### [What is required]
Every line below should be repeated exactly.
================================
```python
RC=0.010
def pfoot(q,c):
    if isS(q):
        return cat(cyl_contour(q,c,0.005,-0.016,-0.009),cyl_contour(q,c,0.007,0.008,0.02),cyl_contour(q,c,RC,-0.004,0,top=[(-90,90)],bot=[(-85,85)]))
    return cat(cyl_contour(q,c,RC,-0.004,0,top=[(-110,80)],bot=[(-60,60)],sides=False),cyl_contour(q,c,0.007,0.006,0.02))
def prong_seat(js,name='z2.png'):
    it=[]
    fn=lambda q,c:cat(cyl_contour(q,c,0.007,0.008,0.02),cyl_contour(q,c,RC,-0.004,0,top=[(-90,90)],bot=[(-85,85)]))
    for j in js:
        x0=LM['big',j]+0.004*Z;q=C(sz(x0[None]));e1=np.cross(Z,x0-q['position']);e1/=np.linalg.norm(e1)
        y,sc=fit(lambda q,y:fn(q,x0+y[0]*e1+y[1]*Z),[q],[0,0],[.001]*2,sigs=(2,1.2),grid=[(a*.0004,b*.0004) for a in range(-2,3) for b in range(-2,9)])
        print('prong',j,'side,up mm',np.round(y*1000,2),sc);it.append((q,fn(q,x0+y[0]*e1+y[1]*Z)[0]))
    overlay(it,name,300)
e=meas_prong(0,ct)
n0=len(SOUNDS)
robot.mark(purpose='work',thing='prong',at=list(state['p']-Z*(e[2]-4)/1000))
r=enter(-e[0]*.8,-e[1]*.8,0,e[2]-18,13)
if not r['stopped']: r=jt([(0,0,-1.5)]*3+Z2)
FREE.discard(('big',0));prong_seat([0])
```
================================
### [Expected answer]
```python
RC=0.010
def pfoot(q,c):
    if isS(q):
        return cat(cyl_contour(q,c,0.005,-0.016,-0.009),cyl_contour(q,c,0.007,0.008,0.02),cyl_contour(q,c,RC,-0.004,0,top=[(-90,90)],bot=[(-85,85)]))
    return cat(cyl_contour(q,c,RC,-0.004,0,top=[(-110,80)],bot=[(-60,60)],sides=False),cyl_contour(q,c,0.007,0.006,0.02))
def prong_seat(js,name='z2.png'):
    it=[]
    fn=lambda q,c:cat(cyl_contour(q,c,0.007,0.008,0.02),cyl_contour(q,c,RC,-0.004,0,top=[(-90,90)],bot=[(-85,85)]))
    for j in js:
        x0=LM['big',j]+0.004*Z;q=C(sz(x0[None]));e1=np.cross(Z,x0-q['position']);e1/=np.linalg.norm(e1)
        y,sc=fit(lambda q,y:fn(q,x0+y[0]*e1+y[1]*Z),[q],[0,0],[.001]*2,sigs=(2,1.2),grid=[(a*.0004,b*.0004) for a in range(-2,3) for b in range(-2,9)])
        print('prong',j,'side,up mm',np.round(y*1000,2),sc);it.append((q,fn(q,x0+y[0]*e1+y[1]*Z)[0]))
    overlay(it,name,300)
e=meas_prong(0,ct)
n0=len(SOUNDS)
robot.mark(purpose='work',thing='prong',at=list(state['p']-Z*(e[2]-4)/1000))
r=enter(-e[0]*.8,-e[1]*.8,0,e[2]-18,13)
if not r['stopped']: r=jt([(0,0,-1.5)]*3+Z2)
FREE.discard(('big',0));prong_seat([0])
```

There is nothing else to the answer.